Base58’s flagship Bitcoin Transactions class gives you an in-depth intro to the bitcoin protocol and will get you comfortable with the bitcoin-cli and command line interfaces. No prior experience required, but some understanding of bytes and encodings will be extremely helpful.
Strongly Recommended: This 1.5h class on Encodings and Endianness. These are really core topics that we'll use the first day of the class (and every class).
Optional: Andreas Antonopoulos' classic book, Mastering Bitcoin is extremely good background reading for our class.
Optional, and we'll help you with it if you're in a cohort: Installing a local copy of bitcoind/bitcoin-cli. We've got a guide here, but there's also plenty around the internet if you're into that sort of thing. Unless you've got some gigabytes of storage available, we highly recommend you follow the instructions for setting up your `bitcoin.conf` file with the regtest=1 set.
4 days of bitcoin transaction learning! We do 3 hours of instruction in the morning; afternoons are for homework and hacking.
What is a transaction? Specifically, what fields do they contain? We learn how to calculate a transaction id and what transaction fees are, and how are they calculated. Finally, we'll talk about coinbases and block rewards.
Topics: transaction fields, endianness, transaction ids, fees + transaction weights, coinbases
Let's learn about Bitcoin's native "programming language": Script! We'll write our own script this week (and learn about hashes and preimages). Once we've written a script we'll try locking some bitcoins up to it, as well as unlocking them.
Topics: Script, standard scripts, P2SH, opcodes
Now that we've seen how transactions are constructed and built, time to introduce the bitcoin omnibus update bill, the SegWit soft-fork. SegWit impacted the structure of a transaction and its fee calculations, so we'll dive into how these updates work and two of the 'new' SegWit script types: P2WSH and P2SH-P2WSH.
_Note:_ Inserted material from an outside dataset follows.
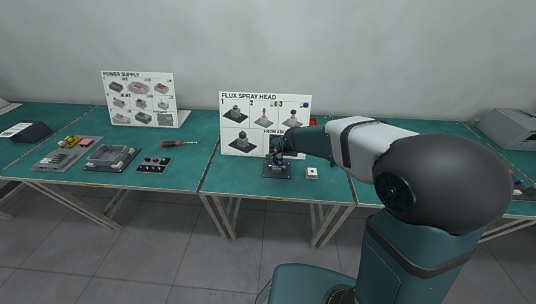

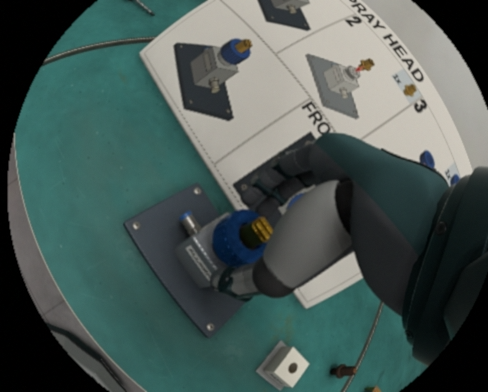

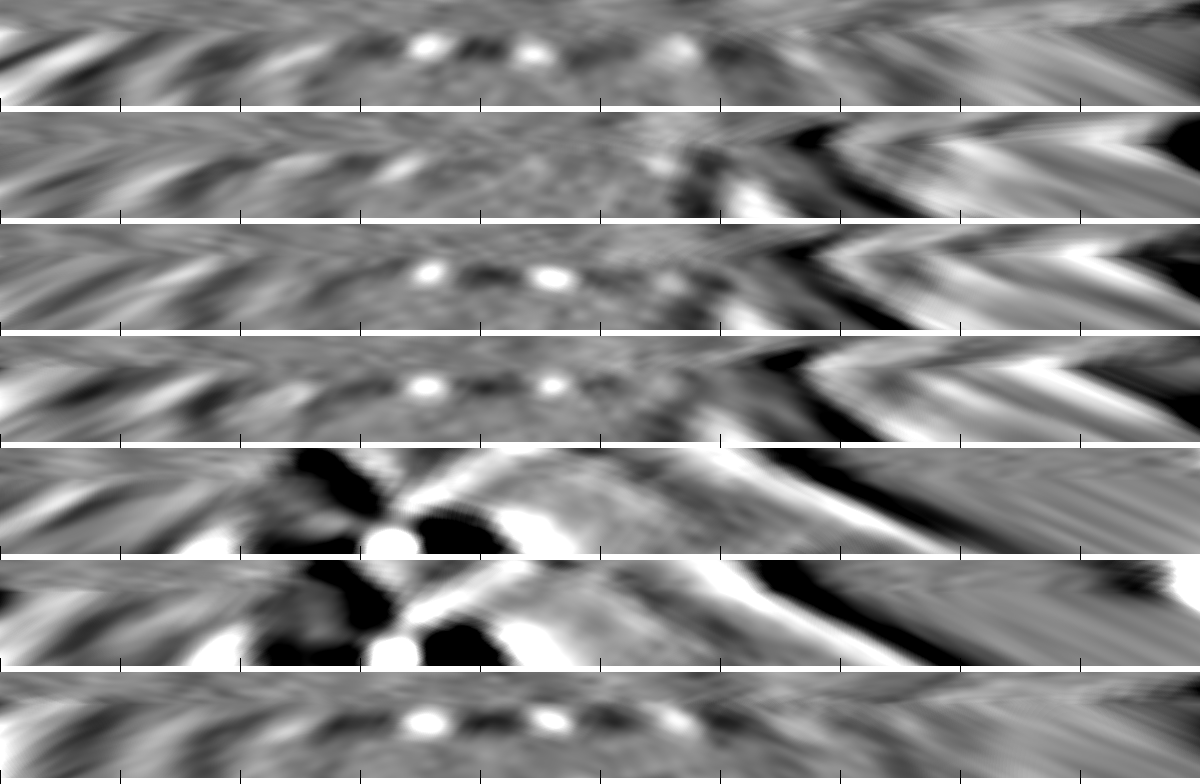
Topics: SegWit! P2WSH, P2SH-P2WSH
We're halfway through class, it's about time we introduced cryptography. Time to start building an understanding of elliptic curves over a finite field and looking at bitcoin's secp256k1 curve parameters. Then we'll pick a private key and derive a public key. Finally we'll make our first signed transactions.
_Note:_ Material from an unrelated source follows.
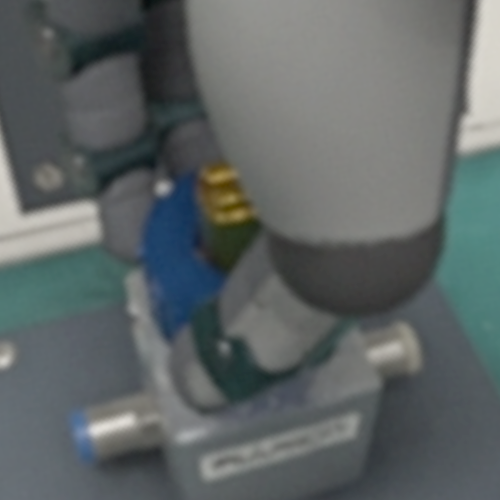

Topics: elliptic curves, secp256k1, public/private key cryptography, P2PK, P2PKH
Signing transactions is actually a bit complicated. We'll talk about the ECDSA and walk through how a private key produces signatures for a transaction. We'll cover sighashes and discuss the TX_HASH proposal.
Topics: ECDSA, SegWit, sighashes, TX_HASH
This is the last topic of the course class. We'll cover multisig transactions and the OP_CHECKMULTISIG opcode. Our final class we'll cover some topics on how to get your transaction mined: RBF + CPFP.